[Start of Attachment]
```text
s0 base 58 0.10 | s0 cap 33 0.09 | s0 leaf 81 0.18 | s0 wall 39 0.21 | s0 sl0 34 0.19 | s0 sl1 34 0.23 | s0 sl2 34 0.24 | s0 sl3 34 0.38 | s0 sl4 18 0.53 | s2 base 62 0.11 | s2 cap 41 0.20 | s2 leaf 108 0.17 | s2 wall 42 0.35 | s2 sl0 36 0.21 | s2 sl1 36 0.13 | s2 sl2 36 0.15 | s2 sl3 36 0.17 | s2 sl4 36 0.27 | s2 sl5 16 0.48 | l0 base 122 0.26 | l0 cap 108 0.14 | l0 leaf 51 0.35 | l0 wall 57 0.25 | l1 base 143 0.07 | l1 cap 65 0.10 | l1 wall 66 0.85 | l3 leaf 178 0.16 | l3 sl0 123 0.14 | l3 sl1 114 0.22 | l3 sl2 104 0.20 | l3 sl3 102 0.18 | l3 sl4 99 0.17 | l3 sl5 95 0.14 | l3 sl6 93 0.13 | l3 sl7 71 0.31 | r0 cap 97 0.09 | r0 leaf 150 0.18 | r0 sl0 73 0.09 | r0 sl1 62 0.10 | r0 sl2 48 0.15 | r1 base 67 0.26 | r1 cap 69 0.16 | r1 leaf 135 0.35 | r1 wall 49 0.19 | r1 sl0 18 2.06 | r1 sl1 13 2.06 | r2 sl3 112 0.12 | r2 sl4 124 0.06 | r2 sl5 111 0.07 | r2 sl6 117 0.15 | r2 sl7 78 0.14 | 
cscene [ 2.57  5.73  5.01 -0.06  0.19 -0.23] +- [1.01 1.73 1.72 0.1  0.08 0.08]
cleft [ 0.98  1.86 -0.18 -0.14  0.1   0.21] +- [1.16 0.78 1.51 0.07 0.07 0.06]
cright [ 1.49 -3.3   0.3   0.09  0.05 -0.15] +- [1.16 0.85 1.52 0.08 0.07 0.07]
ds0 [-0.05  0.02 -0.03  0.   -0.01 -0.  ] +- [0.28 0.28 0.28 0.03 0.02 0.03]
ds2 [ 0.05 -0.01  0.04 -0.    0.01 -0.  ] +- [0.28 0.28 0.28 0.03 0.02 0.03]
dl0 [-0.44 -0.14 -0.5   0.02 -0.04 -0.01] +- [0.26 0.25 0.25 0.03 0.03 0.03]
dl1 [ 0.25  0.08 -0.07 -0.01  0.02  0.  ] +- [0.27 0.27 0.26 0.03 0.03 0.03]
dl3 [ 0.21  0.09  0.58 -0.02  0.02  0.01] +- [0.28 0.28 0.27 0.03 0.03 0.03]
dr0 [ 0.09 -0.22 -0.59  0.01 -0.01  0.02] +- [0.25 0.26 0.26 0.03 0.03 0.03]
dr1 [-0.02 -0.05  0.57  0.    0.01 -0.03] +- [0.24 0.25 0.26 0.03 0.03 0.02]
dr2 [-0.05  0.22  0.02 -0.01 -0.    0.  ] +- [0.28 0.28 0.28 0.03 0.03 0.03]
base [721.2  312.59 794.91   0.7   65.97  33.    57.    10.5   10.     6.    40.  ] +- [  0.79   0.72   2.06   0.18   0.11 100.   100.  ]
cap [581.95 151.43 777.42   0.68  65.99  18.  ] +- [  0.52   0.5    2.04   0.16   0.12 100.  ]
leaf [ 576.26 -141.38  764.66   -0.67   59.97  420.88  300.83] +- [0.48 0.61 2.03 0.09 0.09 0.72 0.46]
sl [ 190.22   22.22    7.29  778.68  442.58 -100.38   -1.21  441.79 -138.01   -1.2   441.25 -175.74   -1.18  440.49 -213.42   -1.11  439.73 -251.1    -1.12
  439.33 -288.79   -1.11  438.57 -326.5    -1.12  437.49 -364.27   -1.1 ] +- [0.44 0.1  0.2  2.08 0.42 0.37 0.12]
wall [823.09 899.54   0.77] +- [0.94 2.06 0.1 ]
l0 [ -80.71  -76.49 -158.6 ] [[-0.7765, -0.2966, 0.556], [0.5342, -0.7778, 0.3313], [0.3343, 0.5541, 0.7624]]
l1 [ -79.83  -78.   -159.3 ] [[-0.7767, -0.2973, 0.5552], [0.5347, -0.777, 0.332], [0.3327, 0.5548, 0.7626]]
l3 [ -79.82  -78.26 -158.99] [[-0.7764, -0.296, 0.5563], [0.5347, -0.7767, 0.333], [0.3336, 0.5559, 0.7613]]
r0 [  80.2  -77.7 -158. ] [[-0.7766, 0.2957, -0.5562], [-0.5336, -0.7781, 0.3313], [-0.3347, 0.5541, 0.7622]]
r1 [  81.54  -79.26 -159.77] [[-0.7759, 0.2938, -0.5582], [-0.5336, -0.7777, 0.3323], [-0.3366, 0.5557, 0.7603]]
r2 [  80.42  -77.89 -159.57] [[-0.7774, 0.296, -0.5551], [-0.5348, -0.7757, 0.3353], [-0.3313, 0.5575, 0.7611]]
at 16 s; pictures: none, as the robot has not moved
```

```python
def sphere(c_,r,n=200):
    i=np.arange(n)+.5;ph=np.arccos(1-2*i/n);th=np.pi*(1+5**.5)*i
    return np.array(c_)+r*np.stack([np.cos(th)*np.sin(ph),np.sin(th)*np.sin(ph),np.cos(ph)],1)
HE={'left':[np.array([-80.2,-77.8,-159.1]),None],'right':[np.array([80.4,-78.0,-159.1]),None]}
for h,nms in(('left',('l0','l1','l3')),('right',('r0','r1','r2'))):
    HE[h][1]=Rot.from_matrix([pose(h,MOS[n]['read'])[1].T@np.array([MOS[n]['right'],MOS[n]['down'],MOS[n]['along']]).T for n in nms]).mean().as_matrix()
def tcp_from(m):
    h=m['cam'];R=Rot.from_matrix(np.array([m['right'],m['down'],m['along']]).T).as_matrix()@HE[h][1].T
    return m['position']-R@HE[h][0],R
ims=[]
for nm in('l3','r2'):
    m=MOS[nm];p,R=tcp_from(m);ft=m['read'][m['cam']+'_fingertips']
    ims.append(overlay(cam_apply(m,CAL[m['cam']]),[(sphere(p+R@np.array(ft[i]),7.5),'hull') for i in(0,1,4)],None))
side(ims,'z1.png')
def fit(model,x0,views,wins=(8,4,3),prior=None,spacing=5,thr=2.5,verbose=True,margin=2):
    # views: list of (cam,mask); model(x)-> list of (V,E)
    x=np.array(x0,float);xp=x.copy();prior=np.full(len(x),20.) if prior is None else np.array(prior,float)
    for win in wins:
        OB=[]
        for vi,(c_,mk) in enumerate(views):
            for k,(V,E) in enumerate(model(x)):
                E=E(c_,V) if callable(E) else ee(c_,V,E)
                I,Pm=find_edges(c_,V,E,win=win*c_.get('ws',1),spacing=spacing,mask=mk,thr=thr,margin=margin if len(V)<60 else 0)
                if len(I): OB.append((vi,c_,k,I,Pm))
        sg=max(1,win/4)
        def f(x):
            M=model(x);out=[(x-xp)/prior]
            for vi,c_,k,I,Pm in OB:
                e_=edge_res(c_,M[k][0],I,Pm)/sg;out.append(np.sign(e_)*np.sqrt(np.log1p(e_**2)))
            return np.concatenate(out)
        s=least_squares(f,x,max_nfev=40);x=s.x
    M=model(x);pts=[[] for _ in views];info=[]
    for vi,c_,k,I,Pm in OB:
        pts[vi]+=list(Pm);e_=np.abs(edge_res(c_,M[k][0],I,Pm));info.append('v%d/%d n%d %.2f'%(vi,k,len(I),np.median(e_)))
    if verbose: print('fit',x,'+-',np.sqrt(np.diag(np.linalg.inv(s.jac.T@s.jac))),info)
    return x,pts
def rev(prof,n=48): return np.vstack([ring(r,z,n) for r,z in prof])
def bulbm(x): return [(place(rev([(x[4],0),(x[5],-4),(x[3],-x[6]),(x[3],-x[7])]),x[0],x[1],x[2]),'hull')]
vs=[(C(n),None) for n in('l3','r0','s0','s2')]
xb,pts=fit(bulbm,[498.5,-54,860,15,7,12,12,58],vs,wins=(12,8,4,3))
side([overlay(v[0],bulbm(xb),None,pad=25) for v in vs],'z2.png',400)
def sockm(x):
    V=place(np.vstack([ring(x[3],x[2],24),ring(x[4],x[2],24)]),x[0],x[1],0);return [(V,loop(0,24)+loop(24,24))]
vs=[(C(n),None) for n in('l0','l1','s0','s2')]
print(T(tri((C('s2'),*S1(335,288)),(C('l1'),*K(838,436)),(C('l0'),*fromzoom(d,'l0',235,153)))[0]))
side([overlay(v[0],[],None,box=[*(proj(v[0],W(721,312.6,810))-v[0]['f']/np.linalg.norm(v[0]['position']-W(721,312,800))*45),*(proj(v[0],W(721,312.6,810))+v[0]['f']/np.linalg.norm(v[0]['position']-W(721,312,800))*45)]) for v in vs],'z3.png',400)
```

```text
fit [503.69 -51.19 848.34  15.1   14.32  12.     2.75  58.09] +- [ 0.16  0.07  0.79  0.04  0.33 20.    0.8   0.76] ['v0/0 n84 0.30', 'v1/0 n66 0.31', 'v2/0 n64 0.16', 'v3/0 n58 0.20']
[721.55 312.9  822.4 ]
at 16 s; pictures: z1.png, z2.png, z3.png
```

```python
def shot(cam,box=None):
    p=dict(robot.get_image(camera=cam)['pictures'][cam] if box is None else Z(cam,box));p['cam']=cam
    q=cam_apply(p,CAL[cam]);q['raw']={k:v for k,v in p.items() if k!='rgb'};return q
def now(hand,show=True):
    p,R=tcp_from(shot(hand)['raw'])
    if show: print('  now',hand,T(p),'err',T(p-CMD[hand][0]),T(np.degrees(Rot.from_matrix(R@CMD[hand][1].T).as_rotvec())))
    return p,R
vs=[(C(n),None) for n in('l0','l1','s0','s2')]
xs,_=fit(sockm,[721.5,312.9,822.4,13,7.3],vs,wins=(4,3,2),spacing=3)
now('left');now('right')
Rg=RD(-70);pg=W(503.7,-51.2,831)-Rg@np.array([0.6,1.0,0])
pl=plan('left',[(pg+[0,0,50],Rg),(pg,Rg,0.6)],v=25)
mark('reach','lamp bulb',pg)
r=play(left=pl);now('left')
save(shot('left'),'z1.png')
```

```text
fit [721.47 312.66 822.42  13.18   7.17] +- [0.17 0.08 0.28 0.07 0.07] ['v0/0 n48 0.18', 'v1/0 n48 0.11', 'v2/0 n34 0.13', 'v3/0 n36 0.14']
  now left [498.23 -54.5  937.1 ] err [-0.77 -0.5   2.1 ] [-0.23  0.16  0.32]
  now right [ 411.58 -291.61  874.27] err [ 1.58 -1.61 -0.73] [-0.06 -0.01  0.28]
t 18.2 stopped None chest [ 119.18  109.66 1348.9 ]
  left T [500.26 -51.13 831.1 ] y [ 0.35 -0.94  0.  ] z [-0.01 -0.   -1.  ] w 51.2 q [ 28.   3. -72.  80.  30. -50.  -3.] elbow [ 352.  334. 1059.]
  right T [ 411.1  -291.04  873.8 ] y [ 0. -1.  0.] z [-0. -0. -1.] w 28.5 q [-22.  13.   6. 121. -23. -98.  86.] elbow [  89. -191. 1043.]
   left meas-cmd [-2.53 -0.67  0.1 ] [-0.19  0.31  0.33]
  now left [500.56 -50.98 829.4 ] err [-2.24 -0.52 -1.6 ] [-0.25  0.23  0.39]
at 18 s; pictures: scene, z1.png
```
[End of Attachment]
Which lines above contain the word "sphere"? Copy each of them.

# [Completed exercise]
def sphere(c_,r,n=200):
    ims.append(overlay(cam_apply(m,CAL[m['cam']]),[(sphere(p+R@np.array(ft[i]),7.5),'hull') for i in(0,1,4)],None))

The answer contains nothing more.